A General Guide to Sources

Many sources beyond those cited above informed my essays. Below I have briefly annotated some of the most important sources, including most of those listed above.


The Papers of Abraham Lincoln is a documentary editing project whose editors are building a free online database of all documents written by and to Lincoln. Once complete, it will replace the Collected Works of Abraham Lincoln as the field’s most indispensable source. All documents are scanned, transcribed, annotated, and text searchable. Take it for a spin!

The Journal of the Abraham Lincoln Association has been the journal of record in the field for over forty years. Like the Collected Works of Abraham Lincoln and Papers of Abraham Lincoln, it is freely available and text searchable. Its articles touch on almost every Lincoln subject imaginable. Explore it!

Jonathan W. White’s A House Built by Slaves: African American Visitors to the Lincoln White House is a prize-winning examination of Lincoln’s treatment of black people in the White House during his presidency. White shows that Lincoln welcomed black visitors into the White House and treated them with dignity and respect. Lincoln’s actions broke sharply with prior presidential practice.

Fred Lee Hord and Matthew D. Norman’s Knowing Him by Heart: African Americans on Abraham Lincoln is a remarkable and important collection of writings by African-Americans on Abraham Lincoln.

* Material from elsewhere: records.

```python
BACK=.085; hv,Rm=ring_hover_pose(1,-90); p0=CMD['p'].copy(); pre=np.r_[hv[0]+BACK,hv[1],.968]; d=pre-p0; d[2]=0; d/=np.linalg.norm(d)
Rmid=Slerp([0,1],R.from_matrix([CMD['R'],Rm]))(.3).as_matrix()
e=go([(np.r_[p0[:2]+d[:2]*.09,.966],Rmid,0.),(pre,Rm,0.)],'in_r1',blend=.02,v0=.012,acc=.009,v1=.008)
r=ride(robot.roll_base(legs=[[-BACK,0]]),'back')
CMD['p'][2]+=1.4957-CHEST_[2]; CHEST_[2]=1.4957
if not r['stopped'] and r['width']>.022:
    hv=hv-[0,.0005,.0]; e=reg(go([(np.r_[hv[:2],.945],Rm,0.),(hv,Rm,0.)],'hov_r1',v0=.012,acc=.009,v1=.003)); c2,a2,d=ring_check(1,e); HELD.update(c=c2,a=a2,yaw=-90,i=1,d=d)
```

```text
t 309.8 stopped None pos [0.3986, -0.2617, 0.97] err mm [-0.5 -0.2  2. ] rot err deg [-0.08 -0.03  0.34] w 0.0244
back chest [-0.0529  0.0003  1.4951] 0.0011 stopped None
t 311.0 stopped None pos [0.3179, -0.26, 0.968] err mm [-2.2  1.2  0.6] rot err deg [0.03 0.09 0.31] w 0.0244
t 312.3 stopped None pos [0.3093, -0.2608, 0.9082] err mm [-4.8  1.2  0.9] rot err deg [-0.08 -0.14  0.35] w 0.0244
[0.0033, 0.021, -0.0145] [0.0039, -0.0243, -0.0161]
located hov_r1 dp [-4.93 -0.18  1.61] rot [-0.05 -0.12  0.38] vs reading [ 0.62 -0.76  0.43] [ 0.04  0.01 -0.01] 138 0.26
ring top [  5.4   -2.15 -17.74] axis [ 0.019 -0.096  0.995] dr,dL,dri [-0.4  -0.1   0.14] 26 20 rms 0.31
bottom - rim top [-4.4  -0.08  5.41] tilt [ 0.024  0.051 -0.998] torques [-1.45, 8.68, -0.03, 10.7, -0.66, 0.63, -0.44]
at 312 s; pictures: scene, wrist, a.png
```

The documents span the antebellum era to the present, and highlight the great admiration that most African-Americans have expressed for Lincoln since the Civil War.

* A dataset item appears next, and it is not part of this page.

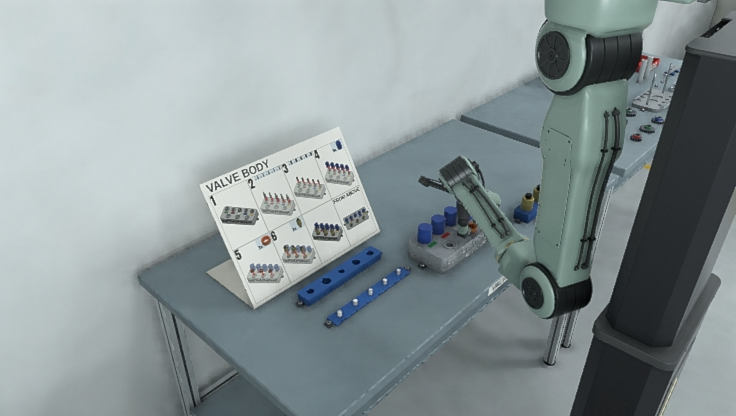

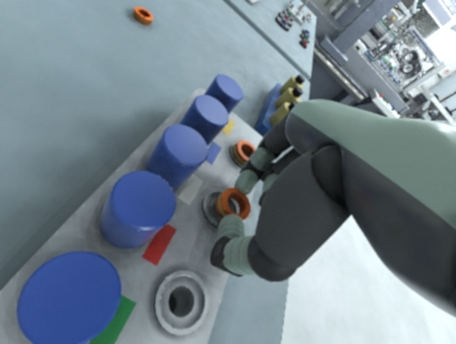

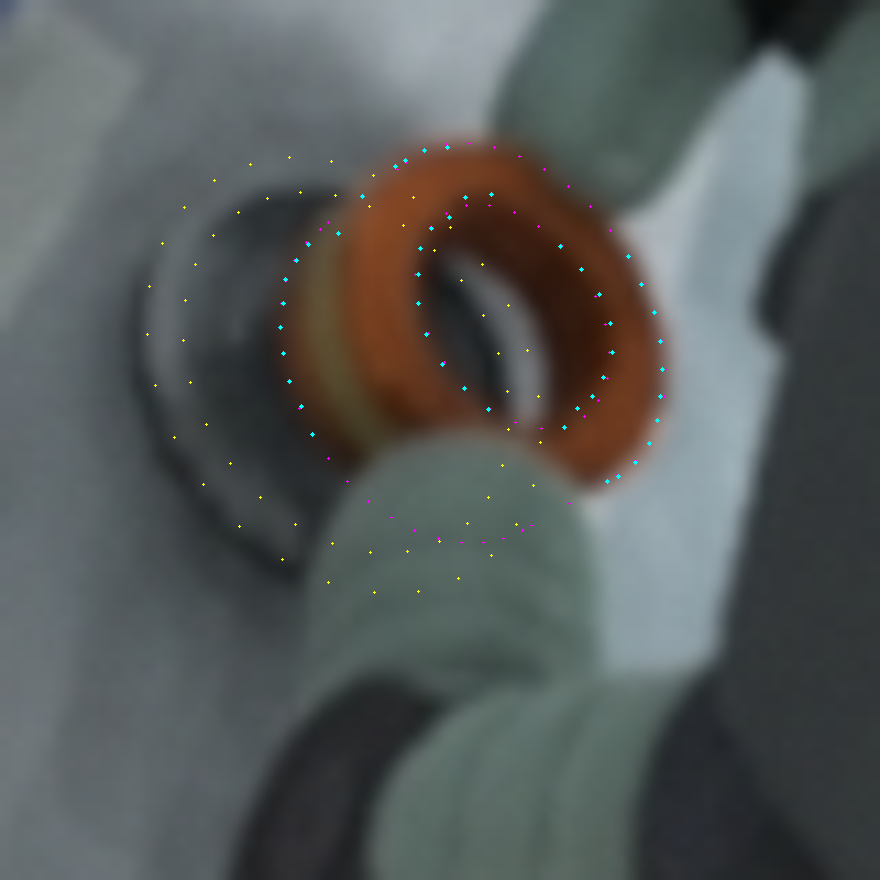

Douglas L. Wilson’s prize-winning Lincoln’s Sword: The Presidency and the Power of Words is a stunning foray into how Lincoln used words to shape public opinion. Wilson reveals Lincoln’s masterful command of language, showing how he habitually and skillfully revised words to hone messages for specific audiences.

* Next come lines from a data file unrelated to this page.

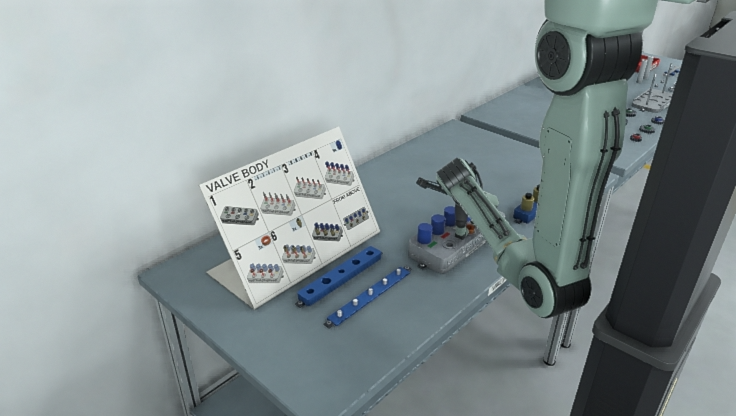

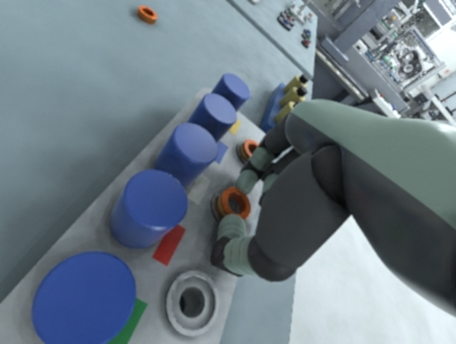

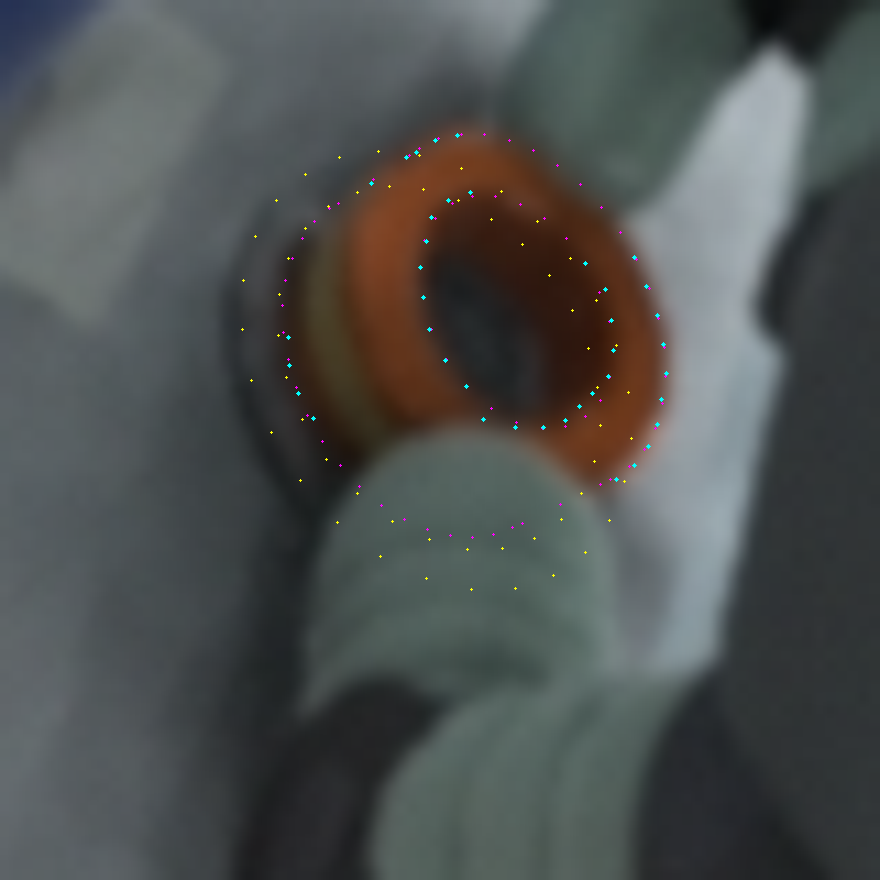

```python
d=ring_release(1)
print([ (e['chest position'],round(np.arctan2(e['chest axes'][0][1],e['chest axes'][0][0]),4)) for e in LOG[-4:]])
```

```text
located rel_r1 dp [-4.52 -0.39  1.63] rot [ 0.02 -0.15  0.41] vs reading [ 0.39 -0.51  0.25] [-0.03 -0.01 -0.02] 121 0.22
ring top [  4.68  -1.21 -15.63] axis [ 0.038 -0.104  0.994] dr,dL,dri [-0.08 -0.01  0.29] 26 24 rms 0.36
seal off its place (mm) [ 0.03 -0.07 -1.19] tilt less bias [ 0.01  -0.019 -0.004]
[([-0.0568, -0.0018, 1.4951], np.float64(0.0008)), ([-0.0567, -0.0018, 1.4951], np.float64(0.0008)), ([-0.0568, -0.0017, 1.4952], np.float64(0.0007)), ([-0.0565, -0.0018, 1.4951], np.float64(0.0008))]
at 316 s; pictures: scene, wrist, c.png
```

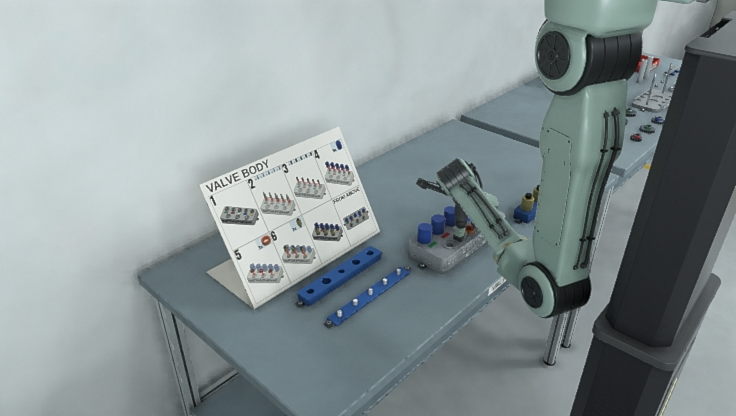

Jackie Hogan’s Lincoln, Inc.: Selling the Sixteenth President in Contemporary America is a pioneering sociological investigation into Americans’ sale and consumption of Abraham Lincoln. To Hogan, the Lincoln image shapes and illuminates Americans’ national identity. However, the image is idealized; Americans see in Lincoln primarily what they prefer to believe about themselves.

Richard N. Current’s mid-twentieth century classic The Lincoln Nobody Knows retains great value for those who desire to investigate Lincoln’s personality and politics. Current explores many enigmas that shroud our understanding of the man. Each chapter examines a specific subject, such as Lincoln’s religious views, and assesses evidence for different interpretations.

Merrill Peterson’s Lincoln in American Memory is a superb study of how Americans have remembered Lincoln from his death until the late twentieth century. Peterson traces five major archetypes of Lincoln and shows how different groups of Americans have appropriated Lincoln for different purposes at different times.

Michael S. Green’s Lincoln and Native Americans is a short but valuable study of the history of Lincoln and Native Americans. Green shows that while Lincoln never hated Indians, neither did he use his presidency to reform abuses in the federal government’s treatment of Indians.

Kate Masur’s prize-winning Until Justice Be Done: America’s First Civil Rights Movement, from the Revolution to Reconstruction is a path-breaking interpretation of the interracial movement for racial equality in the northern states. Antebellum activists promoted civil rights for free black people, who faced highly discriminatory laws in most northern states. Shaped by this movement, the Republican Party created a legal basis for racial equality throughout the nation, most notably by passage of the Fourteenth Amendment.

Kenneth Winkle’s The Young Eagle: The Rise of Abraham Lincoln is a superb study of Lincoln’s pre-presidential years. Winkle’s extraordinary attention to the context of Lincoln’s environment informs every page of the book, leading him to illuminating conclusions about many aspects of Lincoln’s life. It is a wonderful social history.

My Making an Antislavery Nation: Lincoln, Douglas, and the Battle over Freedom situates Abraham Lincoln’s antislavery politics in the context of antebellum Illinois political economy. It argues that the Republican Party’s antislavery nationalism flowed from the ideas of the abolitionists and freesoilers who preceded them.